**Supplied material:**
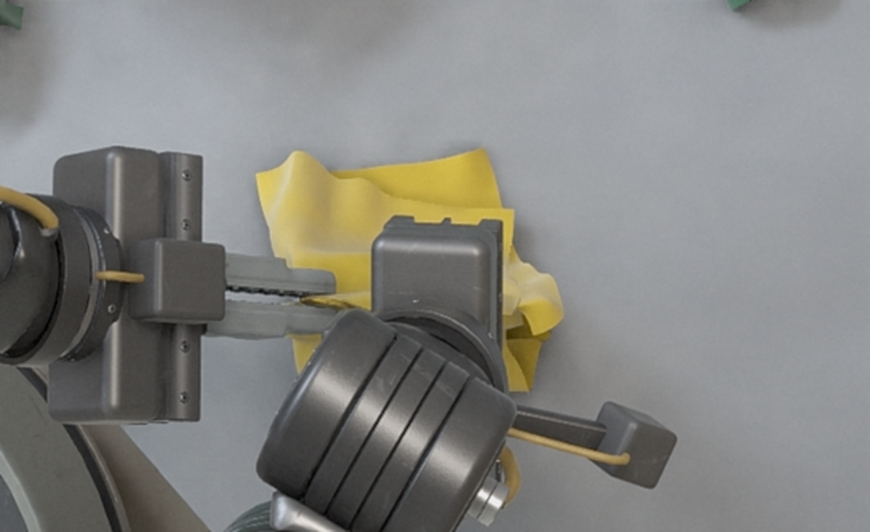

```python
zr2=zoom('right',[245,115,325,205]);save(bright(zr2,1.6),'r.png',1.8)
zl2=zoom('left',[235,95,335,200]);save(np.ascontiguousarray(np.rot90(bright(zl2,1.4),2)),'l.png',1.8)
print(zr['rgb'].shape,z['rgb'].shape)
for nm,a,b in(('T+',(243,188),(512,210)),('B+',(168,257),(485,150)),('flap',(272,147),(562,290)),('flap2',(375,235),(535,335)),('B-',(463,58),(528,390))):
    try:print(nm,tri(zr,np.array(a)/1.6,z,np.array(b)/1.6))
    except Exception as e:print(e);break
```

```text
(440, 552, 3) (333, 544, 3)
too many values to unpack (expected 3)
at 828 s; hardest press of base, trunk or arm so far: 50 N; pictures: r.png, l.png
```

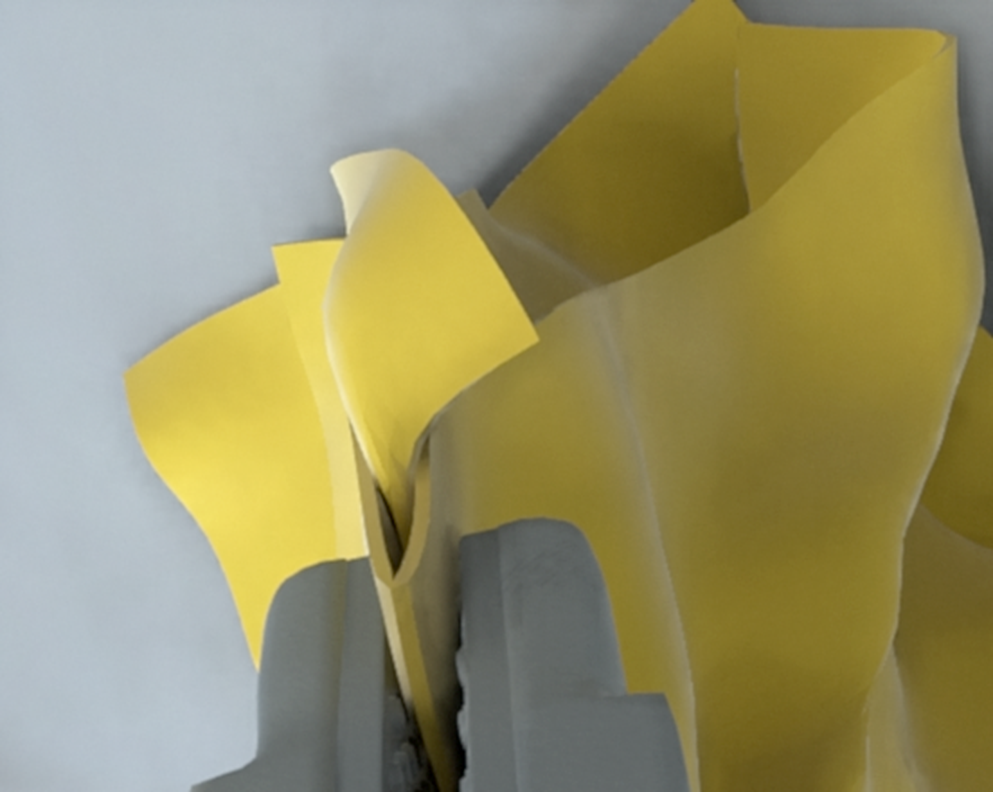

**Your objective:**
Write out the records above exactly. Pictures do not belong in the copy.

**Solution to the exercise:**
```python
zr2=zoom('right',[245,115,325,205]);save(bright(zr2,1.6),'r.png',1.8)
zl2=zoom('left',[235,95,335,200]);save(np.ascontiguousarray(np.rot90(bright(zl2,1.4),2)),'l.png',1.8)
print(zr['rgb'].shape,z['rgb'].shape)
for nm,a,b in(('T+',(243,188),(512,210)),('B+',(168,257),(485,150)),('flap',(272,147),(562,290)),('flap2',(375,235),(535,335)),('B-',(463,58),(528,390))):
    try:print(nm,tri(zr,np.array(a)/1.6,z,np.array(b)/1.6))
    except Exception as e:print(e);break
```

```text
(440, 552, 3) (333, 544, 3)
too many values to unpack (expected 3)
at 828 s; hardest press of base, trunk or arm so far: 50 N; pictures: r.png, l.png
```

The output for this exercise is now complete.